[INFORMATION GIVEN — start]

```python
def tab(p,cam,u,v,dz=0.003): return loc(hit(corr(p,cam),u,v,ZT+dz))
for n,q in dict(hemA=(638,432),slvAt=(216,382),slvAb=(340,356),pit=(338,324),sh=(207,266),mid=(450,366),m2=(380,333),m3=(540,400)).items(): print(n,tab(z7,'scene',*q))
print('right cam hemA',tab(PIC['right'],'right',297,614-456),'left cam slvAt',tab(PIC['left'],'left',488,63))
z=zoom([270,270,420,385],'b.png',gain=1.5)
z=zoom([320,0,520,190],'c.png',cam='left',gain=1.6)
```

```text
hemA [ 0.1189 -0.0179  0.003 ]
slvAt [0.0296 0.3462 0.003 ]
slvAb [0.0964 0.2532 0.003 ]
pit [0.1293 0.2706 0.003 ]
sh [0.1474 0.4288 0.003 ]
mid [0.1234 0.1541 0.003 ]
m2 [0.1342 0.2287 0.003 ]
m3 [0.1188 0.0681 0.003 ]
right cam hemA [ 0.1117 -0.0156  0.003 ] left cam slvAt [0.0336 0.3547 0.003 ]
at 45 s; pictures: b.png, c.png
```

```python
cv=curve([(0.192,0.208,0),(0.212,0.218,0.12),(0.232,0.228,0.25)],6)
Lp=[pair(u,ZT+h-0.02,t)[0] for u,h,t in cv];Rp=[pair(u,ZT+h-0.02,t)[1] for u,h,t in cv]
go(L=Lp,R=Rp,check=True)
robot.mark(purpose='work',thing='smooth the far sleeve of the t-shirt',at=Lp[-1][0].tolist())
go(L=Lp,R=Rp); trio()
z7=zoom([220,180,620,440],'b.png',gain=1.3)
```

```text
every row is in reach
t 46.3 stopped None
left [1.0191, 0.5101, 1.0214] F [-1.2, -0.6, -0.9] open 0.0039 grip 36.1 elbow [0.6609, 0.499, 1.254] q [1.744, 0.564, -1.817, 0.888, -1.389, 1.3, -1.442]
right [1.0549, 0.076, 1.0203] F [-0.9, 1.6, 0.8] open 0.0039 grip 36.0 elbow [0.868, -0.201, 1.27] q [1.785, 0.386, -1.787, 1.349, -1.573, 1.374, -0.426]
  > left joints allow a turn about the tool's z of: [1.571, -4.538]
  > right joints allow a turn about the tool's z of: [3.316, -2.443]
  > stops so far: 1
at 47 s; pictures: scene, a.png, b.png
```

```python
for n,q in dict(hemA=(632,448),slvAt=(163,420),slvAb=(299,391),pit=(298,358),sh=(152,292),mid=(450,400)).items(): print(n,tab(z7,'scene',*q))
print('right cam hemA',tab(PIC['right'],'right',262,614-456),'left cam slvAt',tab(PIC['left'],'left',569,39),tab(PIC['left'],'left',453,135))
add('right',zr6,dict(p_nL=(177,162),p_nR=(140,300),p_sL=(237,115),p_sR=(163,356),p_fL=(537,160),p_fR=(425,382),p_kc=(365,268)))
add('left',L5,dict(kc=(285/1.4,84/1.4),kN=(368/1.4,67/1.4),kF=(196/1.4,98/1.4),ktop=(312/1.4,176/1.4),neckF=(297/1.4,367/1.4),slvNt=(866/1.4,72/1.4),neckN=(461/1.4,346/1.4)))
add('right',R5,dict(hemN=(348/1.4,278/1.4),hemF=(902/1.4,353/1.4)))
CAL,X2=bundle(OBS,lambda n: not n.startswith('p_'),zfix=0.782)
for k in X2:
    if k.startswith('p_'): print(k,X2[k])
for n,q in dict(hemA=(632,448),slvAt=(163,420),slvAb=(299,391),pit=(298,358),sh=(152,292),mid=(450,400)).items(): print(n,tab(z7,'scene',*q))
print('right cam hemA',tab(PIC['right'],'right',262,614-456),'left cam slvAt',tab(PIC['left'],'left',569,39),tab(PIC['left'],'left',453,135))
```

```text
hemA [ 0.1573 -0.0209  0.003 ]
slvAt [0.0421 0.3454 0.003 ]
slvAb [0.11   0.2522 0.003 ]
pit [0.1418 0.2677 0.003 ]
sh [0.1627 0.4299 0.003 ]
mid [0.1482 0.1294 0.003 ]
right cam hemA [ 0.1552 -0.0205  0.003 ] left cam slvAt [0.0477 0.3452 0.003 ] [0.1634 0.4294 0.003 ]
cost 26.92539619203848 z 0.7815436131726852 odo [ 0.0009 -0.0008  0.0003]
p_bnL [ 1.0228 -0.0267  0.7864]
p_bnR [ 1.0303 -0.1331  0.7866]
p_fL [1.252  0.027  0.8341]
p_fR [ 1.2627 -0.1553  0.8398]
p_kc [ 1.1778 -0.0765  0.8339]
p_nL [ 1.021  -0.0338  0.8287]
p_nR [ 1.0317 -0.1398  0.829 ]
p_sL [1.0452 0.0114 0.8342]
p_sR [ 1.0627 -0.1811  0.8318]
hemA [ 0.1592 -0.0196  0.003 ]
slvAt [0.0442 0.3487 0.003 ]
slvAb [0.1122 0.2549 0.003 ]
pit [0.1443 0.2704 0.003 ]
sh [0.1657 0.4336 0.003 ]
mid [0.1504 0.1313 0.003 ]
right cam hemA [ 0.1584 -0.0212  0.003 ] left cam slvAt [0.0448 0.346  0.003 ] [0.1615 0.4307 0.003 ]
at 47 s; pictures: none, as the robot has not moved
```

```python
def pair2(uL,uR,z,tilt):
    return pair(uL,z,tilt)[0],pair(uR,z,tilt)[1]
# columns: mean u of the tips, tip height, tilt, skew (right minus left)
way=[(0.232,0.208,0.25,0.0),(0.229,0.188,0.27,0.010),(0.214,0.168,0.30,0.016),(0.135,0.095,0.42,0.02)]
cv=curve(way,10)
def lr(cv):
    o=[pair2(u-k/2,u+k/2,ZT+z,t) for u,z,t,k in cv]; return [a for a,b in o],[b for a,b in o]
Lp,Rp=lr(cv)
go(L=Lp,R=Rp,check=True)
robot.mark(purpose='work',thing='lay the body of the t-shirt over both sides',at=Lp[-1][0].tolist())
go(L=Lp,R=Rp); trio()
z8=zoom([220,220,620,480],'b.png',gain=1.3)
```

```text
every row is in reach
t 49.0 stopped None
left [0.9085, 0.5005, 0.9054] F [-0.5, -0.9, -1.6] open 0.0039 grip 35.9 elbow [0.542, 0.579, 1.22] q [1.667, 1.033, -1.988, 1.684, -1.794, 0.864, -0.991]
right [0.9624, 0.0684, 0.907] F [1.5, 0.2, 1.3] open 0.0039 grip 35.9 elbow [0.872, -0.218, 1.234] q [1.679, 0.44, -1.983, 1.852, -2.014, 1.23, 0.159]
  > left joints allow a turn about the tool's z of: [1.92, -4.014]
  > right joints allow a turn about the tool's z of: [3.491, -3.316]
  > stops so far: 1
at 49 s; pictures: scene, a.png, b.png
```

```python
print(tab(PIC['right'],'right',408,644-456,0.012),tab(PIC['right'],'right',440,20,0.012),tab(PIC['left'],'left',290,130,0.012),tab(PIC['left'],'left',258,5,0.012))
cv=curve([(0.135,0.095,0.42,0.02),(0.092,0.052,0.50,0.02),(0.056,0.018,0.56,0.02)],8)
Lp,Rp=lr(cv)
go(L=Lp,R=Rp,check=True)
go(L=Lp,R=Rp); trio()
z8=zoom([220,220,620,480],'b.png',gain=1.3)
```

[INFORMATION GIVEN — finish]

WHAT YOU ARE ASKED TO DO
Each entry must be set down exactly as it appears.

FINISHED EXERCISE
```python
def tab(p,cam,u,v,dz=0.003): return loc(hit(corr(p,cam),u,v,ZT+dz))
for n,q in dict(hemA=(638,432),slvAt=(216,382),slvAb=(340,356),pit=(338,324),sh=(207,266),mid=(450,366),m2=(380,333),m3=(540,400)).items(): print(n,tab(z7,'scene',*q))
print('right cam hemA',tab(PIC['right'],'right',297,614-456),'left cam slvAt',tab(PIC['left'],'left',488,63))
z=zoom([270,270,420,385],'b.png',gain=1.5)
z=zoom([320,0,520,190],'c.png',cam='left',gain=1.6)
```

```text
hemA [ 0.1189 -0.0179  0.003 ]
slvAt [0.0296 0.3462 0.003 ]
slvAb [0.0964 0.2532 0.003 ]
pit [0.1293 0.2706 0.003 ]
sh [0.1474 0.4288 0.003 ]
mid [0.1234 0.1541 0.003 ]
m2 [0.1342 0.2287 0.003 ]
m3 [0.1188 0.0681 0.003 ]
right cam hemA [ 0.1117 -0.0156  0.003 ] left cam slvAt [0.0336 0.3547 0.003 ]
at 45 s; pictures: b.png, c.png
```

```python
cv=curve([(0.192,0.208,0),(0.212,0.218,0.12),(0.232,0.228,0.25)],6)
Lp=[pair(u,ZT+h-0.02,t)[0] for u,h,t in cv];Rp=[pair(u,ZT+h-0.02,t)[1] for u,h,t in cv]
go(L=Lp,R=Rp,check=True)
robot.mark(purpose='work',thing='smooth the far sleeve of the t-shirt',at=Lp[-1][0].tolist())
go(L=Lp,R=Rp); trio()
z7=zoom([220,180,620,440],'b.png',gain=1.3)
```

```text
every row is in reach
t 46.3 stopped None
left [1.0191, 0.5101, 1.0214] F [-1.2, -0.6, -0.9] open 0.0039 grip 36.1 elbow [0.6609, 0.499, 1.254] q [1.744, 0.564, -1.817, 0.888, -1.389, 1.3, -1.442]
right [1.0549, 0.076, 1.0203] F [-0.9, 1.6, 0.8] open 0.0039 grip 36.0 elbow [0.868, -0.201, 1.27] q [1.785, 0.386, -1.787, 1.349, -1.573, 1.374, -0.426]
  > left joints allow a turn about the tool's z of: [1.571, -4.538]
  > right joints allow a turn about the tool's z of: [3.316, -2.443]
  > stops so far: 1
at 47 s; pictures: scene, a.png, b.png
```

```python
for n,q in dict(hemA=(632,448),slvAt=(163,420),slvAb=(299,391),pit=(298,358),sh=(152,292),mid=(450,400)).items(): print(n,tab(z7,'scene',*q))
print('right cam hemA',tab(PIC['right'],'right',262,614-456),'left cam slvAt',tab(PIC['left'],'left',569,39),tab(PIC['left'],'left',453,135))
add('right',zr6,dict(p_nL=(177,162),p_nR=(140,300),p_sL=(237,115),p_sR=(163,356),p_fL=(537,160),p_fR=(425,382),p_kc=(365,268)))
add('left',L5,dict(kc=(285/1.4,84/1.4),kN=(368/1.4,67/1.4),kF=(196/1.4,98/1.4),ktop=(312/1.4,176/1.4),neckF=(297/1.4,367/1.4),slvNt=(866/1.4,72/1.4),neckN=(461/1.4,346/1.4)))
add('right',R5,dict(hemN=(348/1.4,278/1.4),hemF=(902/1.4,353/1.4)))
CAL,X2=bundle(OBS,lambda n: not n.startswith('p_'),zfix=0.782)
for k in X2:
    if k.startswith('p_'): print(k,X2[k])
for n,q in dict(hemA=(632,448),slvAt=(163,420),slvAb=(299,391),pit=(298,358),sh=(152,292),mid=(450,400)).items(): print(n,tab(z7,'scene',*q))
print('right cam hemA',tab(PIC['right'],'right',262,614-456),'left cam slvAt',tab(PIC['left'],'left',569,39),tab(PIC['left'],'left',453,135))
```

```text
hemA [ 0.1573 -0.0209  0.003 ]
slvAt [0.0421 0.3454 0.003 ]
slvAb [0.11   0.2522 0.003 ]
pit [0.1418 0.2677 0.003 ]
sh [0.1627 0.4299 0.003 ]
mid [0.1482 0.1294 0.003 ]
right cam hemA [ 0.1552 -0.0205  0.003 ] left cam slvAt [0.0477 0.3452 0.003 ] [0.1634 0.4294 0.003 ]
cost 26.92539619203848 z 0.7815436131726852 odo [ 0.0009 -0.0008  0.0003]
p_bnL [ 1.0228 -0.0267  0.7864]
p_bnR [ 1.0303 -0.1331  0.7866]
p_fL [1.252  0.027  0.8341]
p_fR [ 1.2627 -0.1553  0.8398]
p_kc [ 1.1778 -0.0765  0.8339]
p_nL [ 1.021  -0.0338  0.8287]
p_nR [ 1.0317 -0.1398  0.829 ]
p_sL [1.0452 0.0114 0.8342]
p_sR [ 1.0627 -0.1811  0.8318]
hemA [ 0.1592 -0.0196  0.003 ]
slvAt [0.0442 0.3487 0.003 ]
slvAb [0.1122 0.2549 0.003 ]
pit [0.1443 0.2704 0.003 ]
sh [0.1657 0.4336 0.003 ]
mid [0.1504 0.1313 0.003 ]
right cam hemA [ 0.1584 -0.0212  0.003 ] left cam slvAt [0.0448 0.346  0.003 ] [0.1615 0.4307 0.003 ]
at 47 s; pictures: none, as the robot has not moved
```

```python
def pair2(uL,uR,z,tilt):
    return pair(uL,z,tilt)[0],pair(uR,z,tilt)[1]
# columns: mean u of the tips, tip height, tilt, skew (right minus left)
way=[(0.232,0.208,0.25,0.0),(0.229,0.188,0.27,0.010),(0.214,0.168,0.30,0.016),(0.135,0.095,0.42,0.02)]
cv=curve(way,10)
def lr(cv):
    o=[pair2(u-k/2,u+k/2,ZT+z,t) for u,z,t,k in cv]; return [a for a,b in o],[b for a,b in o]
Lp,Rp=lr(cv)
go(L=Lp,R=Rp,check=True)
robot.mark(purpose='work',thing='lay the body of the t-shirt over both sides',at=Lp[-1][0].tolist())
go(L=Lp,R=Rp); trio()
z8=zoom([220,220,620,480],'b.png',gain=1.3)
```

```text
every row is in reach
t 49.0 stopped None
left [0.9085, 0.5005, 0.9054] F [-0.5, -0.9, -1.6] open 0.0039 grip 35.9 elbow [0.542, 0.579, 1.22] q [1.667, 1.033, -1.988, 1.684, -1.794, 0.864, -0.991]
right [0.9624, 0.0684, 0.907] F [1.5, 0.2, 1.3] open 0.0039 grip 35.9 elbow [0.872, -0.218, 1.234] q [1.679, 0.44, -1.983, 1.852, -2.014, 1.23, 0.159]
  > left joints allow a turn about the tool's z of: [1.92, -4.014]
  > right joints allow a turn about the tool's z of: [3.491, -3.316]
  > stops so far: 1
at 49 s; pictures: scene, a.png, b.png
```

```python
print(tab(PIC['right'],'right',408,644-456,0.012),tab(PIC['right'],'right',440,20,0.012),tab(PIC['left'],'left',290,130,0.012),tab(PIC['left'],'left',258,5,0.012))
cv=curve([(0.135,0.095,0.42,0.02),(0.092,0.052,0.50,0.02),(0.056,0.018,0.56,0.02)],8)
Lp,Rp=lr(cv)
go(L=Lp,R=Rp,check=True)
go(L=Lp,R=Rp); trio()
z8=zoom([220,220,620,480],'b.png',gain=1.3)
```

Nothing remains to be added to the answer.